Jefferies cut its 2026 earnings growth forecast for small- and mid-cap stocks to 11.5% from 13.5%, citing higher oil and gasoline prices tied to the Iran conflict. The firm said Street estimates remain above its revised view, with small-cap at 12%, mid-cap near 13%, and large-cap at 16%, and noted broad revision ratios have stayed above 1.0 for seven straight months. It also shifted sector stance to overweight Financials, Health Care, and Discretionary, while downgrading Industrials to market weight and upgrading Staples.

Analysis

The market is starting to price a two-step hit: near-term multiple compression from higher input costs and then a slower earnings reset as consensus catches up. The underappreciated second-order effect is that small- and mid-cap margins are more exposed to gasoline and freight pass-through than the index-level earnings models suggest, so the downgrade risk is broader than just direct energy-sensitive sectors. If crude stays elevated for even one more quarter, the bigger loser is not energy consumers alone but the earnings revision breadth that has been supporting cyclicals and small caps. A key nuance is that the upgrade/downgrade mix implies a relative-value rotation rather than a broad risk-off call. Financials and Health Care can outperform in a higher-oil regime because they have less direct commodity beta and more resilient pricing power, while Industrials are vulnerable to delayed cost inflation in transport, chemicals, and labor-linked logistics. Staples’ upgrade is not a growth call; it is a defensive spread trade as households absorb higher fuel bills and trade down on discretionary baskets. The consensus may be underestimating how quickly this becomes a duration event for equities. If earnings revisions stay positive but breadth narrows, the market can still grind higher in large-cap quality, while small-cap valuation support erodes as financing costs and margin pressure compound.

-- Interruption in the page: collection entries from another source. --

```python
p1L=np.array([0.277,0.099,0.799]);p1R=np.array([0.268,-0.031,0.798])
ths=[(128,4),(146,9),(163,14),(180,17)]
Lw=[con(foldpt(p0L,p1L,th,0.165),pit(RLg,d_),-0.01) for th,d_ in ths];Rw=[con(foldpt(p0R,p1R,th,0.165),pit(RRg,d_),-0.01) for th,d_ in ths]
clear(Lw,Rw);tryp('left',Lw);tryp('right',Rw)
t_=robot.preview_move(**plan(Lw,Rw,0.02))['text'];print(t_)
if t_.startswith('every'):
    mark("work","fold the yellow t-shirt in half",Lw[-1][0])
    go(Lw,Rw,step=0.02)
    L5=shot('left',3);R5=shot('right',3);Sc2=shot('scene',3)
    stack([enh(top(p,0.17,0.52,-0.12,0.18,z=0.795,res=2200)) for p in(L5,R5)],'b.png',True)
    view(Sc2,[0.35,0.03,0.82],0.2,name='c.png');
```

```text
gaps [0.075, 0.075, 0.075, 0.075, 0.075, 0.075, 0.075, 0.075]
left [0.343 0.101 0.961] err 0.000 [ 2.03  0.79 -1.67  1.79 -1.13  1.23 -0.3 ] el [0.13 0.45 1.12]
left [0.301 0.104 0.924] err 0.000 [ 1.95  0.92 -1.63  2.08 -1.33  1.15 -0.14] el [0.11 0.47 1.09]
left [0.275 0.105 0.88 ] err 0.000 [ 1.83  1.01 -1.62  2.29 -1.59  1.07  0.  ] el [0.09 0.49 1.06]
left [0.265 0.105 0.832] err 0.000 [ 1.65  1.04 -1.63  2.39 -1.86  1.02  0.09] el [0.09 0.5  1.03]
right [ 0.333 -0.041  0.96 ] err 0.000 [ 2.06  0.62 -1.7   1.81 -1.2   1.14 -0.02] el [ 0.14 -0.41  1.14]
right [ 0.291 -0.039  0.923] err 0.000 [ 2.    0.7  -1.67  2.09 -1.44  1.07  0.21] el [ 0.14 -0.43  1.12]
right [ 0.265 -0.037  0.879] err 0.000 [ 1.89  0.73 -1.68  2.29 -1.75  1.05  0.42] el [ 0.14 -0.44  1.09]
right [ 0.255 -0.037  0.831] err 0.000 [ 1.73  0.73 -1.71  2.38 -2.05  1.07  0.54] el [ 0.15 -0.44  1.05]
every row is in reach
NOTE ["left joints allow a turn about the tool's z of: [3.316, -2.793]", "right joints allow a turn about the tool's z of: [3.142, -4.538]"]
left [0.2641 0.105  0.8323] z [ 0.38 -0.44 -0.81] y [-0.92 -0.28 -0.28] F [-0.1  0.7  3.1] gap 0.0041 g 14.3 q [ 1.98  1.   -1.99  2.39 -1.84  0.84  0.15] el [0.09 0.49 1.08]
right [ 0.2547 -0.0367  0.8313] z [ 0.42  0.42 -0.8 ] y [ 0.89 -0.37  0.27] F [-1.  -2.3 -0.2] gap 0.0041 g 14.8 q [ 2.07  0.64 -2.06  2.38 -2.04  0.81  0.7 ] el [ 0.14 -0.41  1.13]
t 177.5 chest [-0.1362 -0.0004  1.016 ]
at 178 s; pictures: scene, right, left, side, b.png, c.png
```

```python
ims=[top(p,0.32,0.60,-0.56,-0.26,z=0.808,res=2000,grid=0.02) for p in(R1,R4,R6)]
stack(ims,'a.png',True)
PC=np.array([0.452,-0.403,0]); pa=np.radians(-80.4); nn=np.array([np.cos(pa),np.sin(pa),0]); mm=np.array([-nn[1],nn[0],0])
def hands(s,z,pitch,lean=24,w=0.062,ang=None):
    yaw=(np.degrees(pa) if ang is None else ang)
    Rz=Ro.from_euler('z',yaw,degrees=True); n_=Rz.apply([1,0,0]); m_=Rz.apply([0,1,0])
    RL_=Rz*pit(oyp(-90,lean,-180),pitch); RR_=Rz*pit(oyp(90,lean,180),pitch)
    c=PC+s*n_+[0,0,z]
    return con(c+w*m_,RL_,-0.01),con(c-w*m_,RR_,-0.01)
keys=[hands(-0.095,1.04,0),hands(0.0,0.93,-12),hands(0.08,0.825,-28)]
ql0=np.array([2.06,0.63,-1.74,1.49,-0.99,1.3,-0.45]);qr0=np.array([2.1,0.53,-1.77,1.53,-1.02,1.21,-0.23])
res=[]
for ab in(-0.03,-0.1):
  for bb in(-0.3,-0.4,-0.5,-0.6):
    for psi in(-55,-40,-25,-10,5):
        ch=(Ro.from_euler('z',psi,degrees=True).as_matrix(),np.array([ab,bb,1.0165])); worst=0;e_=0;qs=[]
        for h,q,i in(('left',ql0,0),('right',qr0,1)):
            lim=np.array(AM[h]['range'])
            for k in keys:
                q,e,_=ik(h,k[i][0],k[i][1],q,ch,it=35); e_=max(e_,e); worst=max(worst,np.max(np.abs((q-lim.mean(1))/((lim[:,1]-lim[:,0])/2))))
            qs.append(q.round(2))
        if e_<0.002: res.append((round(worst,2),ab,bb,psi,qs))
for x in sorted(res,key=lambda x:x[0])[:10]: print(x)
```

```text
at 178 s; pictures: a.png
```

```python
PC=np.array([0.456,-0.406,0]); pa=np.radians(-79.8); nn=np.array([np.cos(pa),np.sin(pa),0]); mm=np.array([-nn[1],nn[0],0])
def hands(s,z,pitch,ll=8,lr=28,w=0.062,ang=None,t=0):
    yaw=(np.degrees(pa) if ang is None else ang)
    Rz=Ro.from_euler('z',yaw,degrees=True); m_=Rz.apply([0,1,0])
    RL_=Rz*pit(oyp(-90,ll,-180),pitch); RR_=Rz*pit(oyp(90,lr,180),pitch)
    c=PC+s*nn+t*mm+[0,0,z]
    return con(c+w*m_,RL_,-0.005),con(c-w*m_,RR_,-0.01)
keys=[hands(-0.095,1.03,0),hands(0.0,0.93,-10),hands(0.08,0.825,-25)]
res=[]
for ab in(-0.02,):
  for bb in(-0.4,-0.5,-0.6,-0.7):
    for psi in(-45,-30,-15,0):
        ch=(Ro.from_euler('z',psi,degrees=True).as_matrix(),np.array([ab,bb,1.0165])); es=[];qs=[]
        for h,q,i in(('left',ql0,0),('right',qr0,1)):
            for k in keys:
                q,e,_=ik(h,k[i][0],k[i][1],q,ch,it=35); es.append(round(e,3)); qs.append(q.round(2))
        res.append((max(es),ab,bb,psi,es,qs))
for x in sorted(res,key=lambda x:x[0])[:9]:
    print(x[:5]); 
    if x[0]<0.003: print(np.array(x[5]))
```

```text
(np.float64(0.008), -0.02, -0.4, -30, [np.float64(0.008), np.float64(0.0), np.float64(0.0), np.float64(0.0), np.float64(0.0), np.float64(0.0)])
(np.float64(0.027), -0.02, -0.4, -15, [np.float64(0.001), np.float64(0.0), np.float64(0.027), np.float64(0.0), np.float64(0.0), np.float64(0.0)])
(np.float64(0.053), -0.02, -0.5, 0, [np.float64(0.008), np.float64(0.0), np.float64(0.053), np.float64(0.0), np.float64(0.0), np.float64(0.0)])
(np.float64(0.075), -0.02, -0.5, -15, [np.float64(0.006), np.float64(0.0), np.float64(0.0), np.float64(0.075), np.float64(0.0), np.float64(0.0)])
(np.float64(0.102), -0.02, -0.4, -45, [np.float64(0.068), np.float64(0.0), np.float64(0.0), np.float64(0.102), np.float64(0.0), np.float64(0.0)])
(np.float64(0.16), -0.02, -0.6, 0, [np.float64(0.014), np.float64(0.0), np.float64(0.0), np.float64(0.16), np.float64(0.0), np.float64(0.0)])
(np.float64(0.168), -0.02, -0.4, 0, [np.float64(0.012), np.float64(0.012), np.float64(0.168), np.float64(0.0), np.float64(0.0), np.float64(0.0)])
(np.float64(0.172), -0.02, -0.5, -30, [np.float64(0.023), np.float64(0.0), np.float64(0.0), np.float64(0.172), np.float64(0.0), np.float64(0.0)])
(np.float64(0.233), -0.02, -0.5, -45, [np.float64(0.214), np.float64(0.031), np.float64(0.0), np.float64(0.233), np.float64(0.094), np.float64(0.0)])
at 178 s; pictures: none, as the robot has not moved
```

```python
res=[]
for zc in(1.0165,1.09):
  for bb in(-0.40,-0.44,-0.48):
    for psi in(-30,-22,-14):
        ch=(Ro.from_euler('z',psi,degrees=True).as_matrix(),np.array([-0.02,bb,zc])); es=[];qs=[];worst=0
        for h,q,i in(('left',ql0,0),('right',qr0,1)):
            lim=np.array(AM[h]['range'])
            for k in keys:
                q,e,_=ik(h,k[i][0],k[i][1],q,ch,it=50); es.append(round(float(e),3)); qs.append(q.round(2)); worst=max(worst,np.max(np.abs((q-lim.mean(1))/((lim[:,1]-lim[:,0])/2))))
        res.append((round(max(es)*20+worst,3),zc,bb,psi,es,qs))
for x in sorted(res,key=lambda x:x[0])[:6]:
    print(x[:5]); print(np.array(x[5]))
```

The biggest reversal trigger is a credible ceasefire/de-escalation that pushes energy lower fast enough to restore real-income expectations before Q3 guidance season. The contrarian angle is that the market may already be late to the worst-case energy pass-through, but early to the equity damage. That suggests the next few weeks are more about relative positioning than outright index direction: long sectors with pricing power and low energy sensitivity, short the margin compression losers, and avoid treating the current earnings revision streak as a green light for cyclicals until oil stabilizes.